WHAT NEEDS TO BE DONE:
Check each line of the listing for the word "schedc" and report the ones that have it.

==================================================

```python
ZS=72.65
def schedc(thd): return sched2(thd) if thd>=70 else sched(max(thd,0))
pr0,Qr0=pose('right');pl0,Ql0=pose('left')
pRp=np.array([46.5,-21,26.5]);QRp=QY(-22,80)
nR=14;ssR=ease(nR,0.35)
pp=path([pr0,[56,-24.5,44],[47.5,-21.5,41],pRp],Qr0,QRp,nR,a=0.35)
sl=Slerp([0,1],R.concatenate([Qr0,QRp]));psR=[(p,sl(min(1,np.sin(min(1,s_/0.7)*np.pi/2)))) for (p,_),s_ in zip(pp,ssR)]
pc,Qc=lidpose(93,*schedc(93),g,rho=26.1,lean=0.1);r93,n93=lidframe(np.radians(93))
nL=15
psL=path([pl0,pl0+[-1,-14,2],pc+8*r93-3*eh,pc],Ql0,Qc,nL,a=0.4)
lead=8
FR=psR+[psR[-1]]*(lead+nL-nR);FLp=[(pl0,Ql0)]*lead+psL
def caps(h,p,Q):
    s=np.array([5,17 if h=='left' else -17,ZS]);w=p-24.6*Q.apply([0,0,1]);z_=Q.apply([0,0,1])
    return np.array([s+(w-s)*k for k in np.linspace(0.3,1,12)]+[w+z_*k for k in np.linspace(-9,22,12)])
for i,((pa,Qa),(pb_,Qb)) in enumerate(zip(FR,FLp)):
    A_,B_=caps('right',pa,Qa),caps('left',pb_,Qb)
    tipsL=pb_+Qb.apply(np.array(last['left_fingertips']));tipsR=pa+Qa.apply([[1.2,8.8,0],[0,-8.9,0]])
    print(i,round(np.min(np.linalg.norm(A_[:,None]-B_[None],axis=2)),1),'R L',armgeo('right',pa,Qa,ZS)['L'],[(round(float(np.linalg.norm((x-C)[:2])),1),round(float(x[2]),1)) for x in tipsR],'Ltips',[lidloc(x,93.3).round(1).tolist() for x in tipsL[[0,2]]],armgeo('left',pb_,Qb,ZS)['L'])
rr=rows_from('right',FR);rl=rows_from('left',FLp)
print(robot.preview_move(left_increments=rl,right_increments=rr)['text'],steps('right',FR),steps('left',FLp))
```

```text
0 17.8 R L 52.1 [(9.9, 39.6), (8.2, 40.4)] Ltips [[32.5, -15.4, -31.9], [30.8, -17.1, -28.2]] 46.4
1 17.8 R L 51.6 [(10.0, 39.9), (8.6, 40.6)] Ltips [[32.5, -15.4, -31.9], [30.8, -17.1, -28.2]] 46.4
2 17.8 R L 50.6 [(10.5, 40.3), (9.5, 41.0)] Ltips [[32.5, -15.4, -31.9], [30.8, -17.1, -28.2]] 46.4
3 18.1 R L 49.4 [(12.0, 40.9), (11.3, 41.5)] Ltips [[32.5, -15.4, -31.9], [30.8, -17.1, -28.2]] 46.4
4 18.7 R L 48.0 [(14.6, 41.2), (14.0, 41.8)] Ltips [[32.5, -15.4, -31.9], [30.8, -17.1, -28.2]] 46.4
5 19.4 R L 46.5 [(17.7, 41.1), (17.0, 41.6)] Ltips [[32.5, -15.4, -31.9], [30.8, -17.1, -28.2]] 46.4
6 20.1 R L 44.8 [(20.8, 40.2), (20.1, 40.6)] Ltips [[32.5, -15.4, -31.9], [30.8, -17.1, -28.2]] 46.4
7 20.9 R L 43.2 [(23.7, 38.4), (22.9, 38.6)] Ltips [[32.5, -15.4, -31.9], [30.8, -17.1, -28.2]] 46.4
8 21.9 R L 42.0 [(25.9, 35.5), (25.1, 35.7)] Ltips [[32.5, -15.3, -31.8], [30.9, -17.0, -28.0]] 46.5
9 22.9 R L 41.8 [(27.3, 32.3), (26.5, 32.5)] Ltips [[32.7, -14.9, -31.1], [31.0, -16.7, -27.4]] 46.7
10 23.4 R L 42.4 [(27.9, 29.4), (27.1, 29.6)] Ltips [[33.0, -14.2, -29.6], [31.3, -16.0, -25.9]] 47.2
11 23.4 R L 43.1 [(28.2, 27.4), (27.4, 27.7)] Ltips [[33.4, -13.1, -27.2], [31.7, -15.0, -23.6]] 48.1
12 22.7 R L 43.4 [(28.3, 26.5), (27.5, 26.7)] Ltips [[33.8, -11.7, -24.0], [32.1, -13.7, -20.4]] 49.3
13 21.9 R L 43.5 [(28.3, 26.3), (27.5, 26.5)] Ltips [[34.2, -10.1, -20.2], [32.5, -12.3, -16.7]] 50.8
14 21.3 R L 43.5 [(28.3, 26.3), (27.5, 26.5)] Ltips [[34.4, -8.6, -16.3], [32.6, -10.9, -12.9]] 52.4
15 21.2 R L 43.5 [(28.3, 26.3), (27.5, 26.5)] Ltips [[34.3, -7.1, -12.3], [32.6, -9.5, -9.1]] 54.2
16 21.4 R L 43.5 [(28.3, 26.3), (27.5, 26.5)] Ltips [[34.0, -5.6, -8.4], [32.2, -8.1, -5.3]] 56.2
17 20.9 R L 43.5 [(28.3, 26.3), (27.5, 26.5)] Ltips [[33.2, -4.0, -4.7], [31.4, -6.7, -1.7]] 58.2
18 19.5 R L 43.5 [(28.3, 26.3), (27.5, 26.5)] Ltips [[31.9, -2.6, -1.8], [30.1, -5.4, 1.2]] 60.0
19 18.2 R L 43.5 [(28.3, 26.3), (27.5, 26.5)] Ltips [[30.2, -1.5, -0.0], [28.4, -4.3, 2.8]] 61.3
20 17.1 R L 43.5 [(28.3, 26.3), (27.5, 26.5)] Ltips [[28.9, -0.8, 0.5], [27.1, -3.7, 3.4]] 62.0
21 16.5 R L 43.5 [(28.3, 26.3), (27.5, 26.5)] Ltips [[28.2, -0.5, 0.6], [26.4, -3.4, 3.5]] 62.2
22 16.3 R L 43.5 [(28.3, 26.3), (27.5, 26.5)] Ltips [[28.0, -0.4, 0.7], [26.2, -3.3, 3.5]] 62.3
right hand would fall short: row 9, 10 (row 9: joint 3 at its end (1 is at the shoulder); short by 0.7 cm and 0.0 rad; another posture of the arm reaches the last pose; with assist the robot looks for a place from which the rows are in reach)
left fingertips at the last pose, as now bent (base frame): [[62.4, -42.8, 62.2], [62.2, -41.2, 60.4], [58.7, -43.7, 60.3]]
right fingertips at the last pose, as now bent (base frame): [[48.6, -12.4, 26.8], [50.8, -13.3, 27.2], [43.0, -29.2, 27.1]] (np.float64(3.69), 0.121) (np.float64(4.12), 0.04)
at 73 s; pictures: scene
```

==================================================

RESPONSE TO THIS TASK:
def schedc(thd): return sched2(thd) if thd>=70 else sched(max(thd,0))
pc,Qc=lidpose(93,*schedc(93),g,rho=26.1,lean=0.1);r93,n93=lidframe(np.radians(93))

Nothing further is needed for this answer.